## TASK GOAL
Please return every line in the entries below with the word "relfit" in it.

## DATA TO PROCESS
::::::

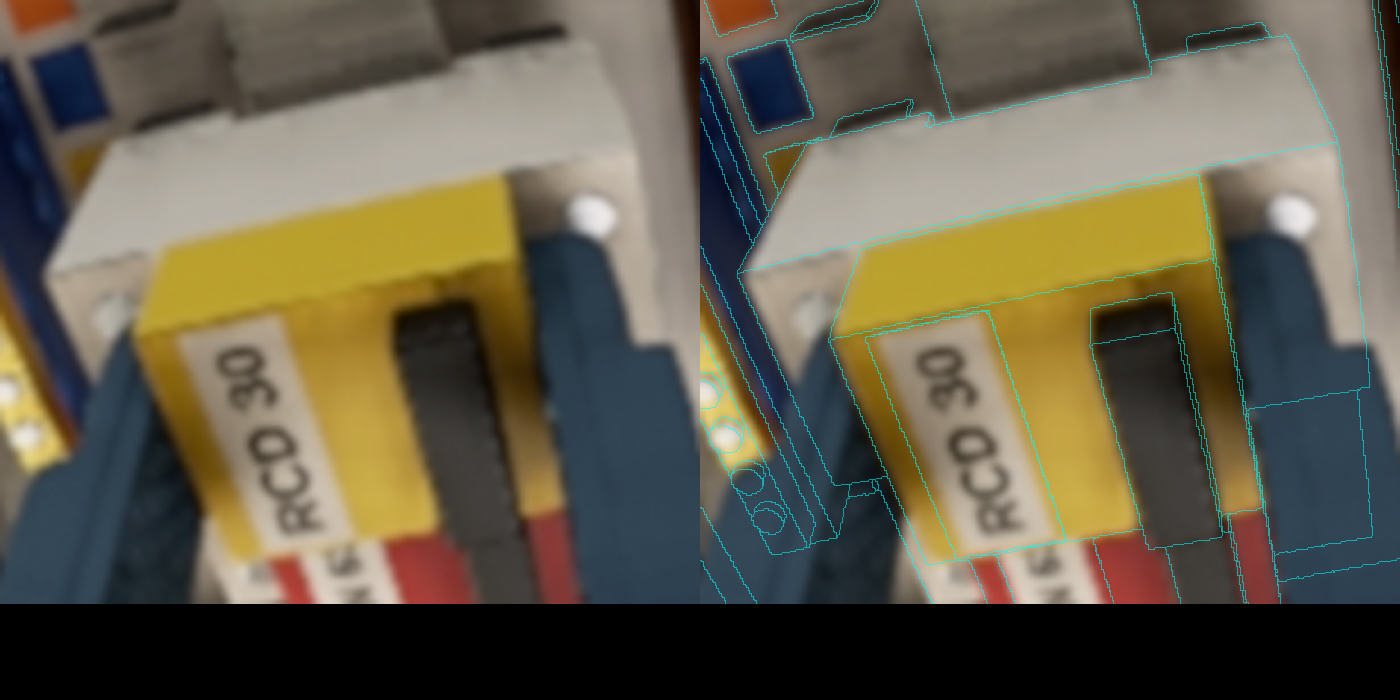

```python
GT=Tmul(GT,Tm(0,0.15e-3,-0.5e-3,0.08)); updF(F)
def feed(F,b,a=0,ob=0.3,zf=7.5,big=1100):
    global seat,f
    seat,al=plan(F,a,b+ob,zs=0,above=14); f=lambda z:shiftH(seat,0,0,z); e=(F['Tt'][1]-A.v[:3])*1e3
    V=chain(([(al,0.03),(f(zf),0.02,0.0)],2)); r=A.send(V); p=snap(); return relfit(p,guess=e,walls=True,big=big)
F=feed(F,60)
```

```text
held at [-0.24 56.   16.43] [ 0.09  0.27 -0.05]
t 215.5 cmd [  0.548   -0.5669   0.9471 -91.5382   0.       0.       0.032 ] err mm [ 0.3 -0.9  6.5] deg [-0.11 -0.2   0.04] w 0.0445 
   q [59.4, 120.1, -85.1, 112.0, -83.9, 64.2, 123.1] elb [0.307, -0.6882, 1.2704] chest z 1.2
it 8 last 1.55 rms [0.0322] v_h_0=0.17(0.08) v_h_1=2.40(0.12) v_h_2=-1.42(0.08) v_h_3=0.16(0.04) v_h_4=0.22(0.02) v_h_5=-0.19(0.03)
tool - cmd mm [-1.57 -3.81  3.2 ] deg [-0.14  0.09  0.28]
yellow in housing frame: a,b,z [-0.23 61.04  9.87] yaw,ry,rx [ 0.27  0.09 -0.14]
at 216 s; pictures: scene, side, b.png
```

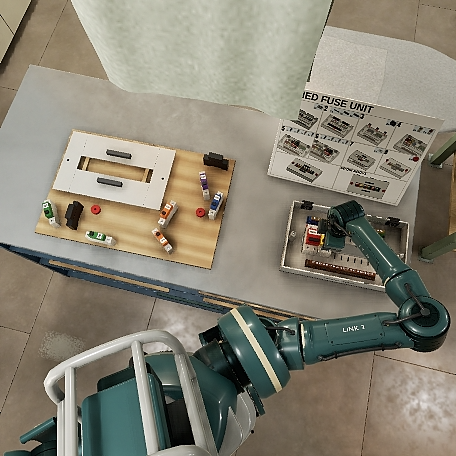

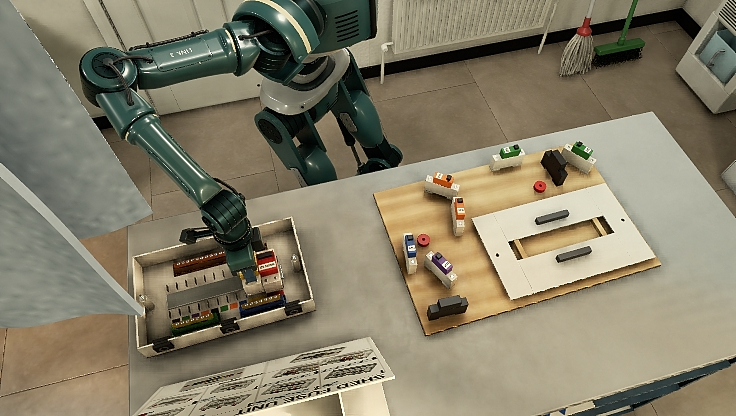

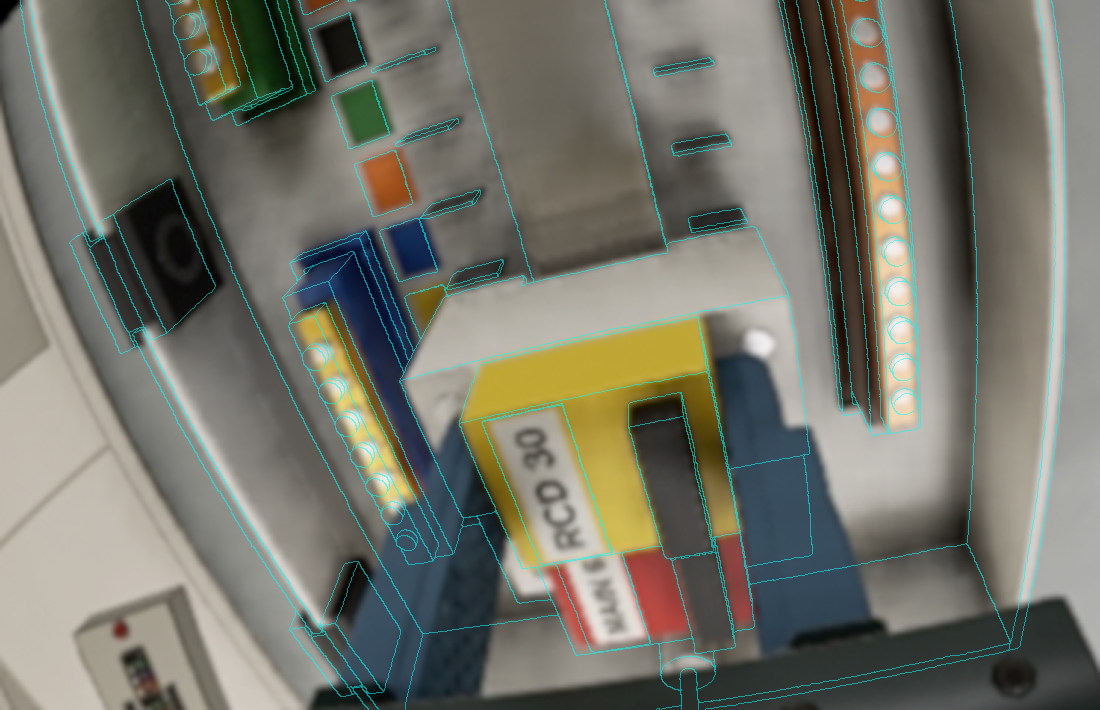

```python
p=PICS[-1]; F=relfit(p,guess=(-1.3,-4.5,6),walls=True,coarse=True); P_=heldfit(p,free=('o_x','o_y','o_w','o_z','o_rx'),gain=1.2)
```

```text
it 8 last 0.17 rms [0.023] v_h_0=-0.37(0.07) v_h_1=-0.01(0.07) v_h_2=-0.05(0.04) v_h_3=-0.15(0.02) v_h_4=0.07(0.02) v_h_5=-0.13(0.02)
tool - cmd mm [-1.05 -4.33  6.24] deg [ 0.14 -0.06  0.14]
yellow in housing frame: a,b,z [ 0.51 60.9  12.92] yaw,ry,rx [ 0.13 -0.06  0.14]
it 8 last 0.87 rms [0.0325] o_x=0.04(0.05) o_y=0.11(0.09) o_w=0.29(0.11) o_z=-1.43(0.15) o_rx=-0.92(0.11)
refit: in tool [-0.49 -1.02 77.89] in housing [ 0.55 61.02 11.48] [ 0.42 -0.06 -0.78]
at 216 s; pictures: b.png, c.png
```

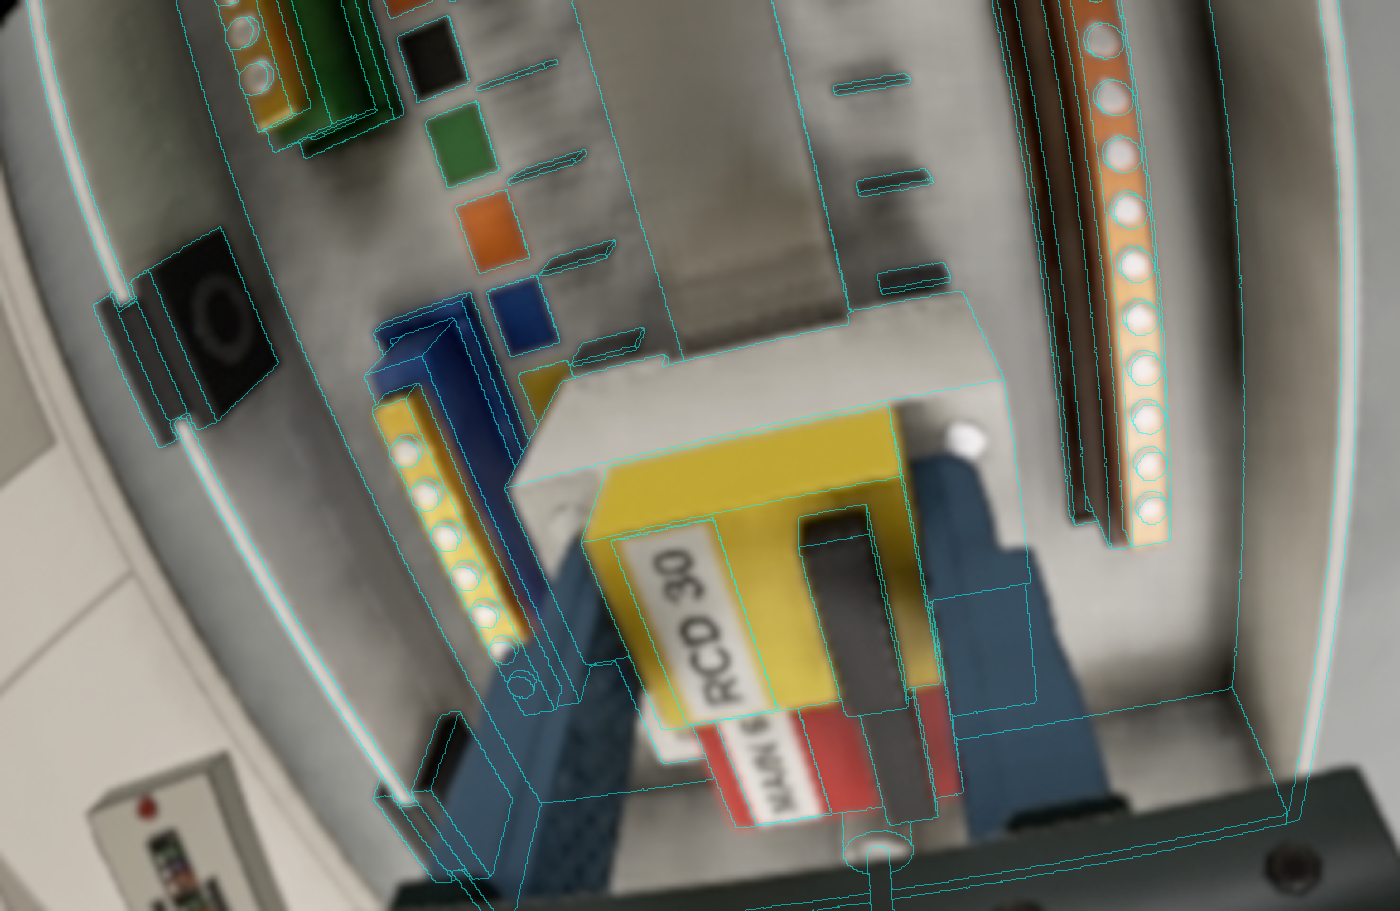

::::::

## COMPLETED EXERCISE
    V=chain(([(al,0.03),(f(zf),0.02,0.0)],2)); r=A.send(V); p=snap(); return relfit(p,guess=e,walls=True,big=big)
p=PICS[-1]; F=relfit(p,guess=(-1.3,-4.5,6),walls=True,coarse=True); P_=heldfit(p,free=('o_x','o_y','o_w','o_z','o_rx'),gain=1.2)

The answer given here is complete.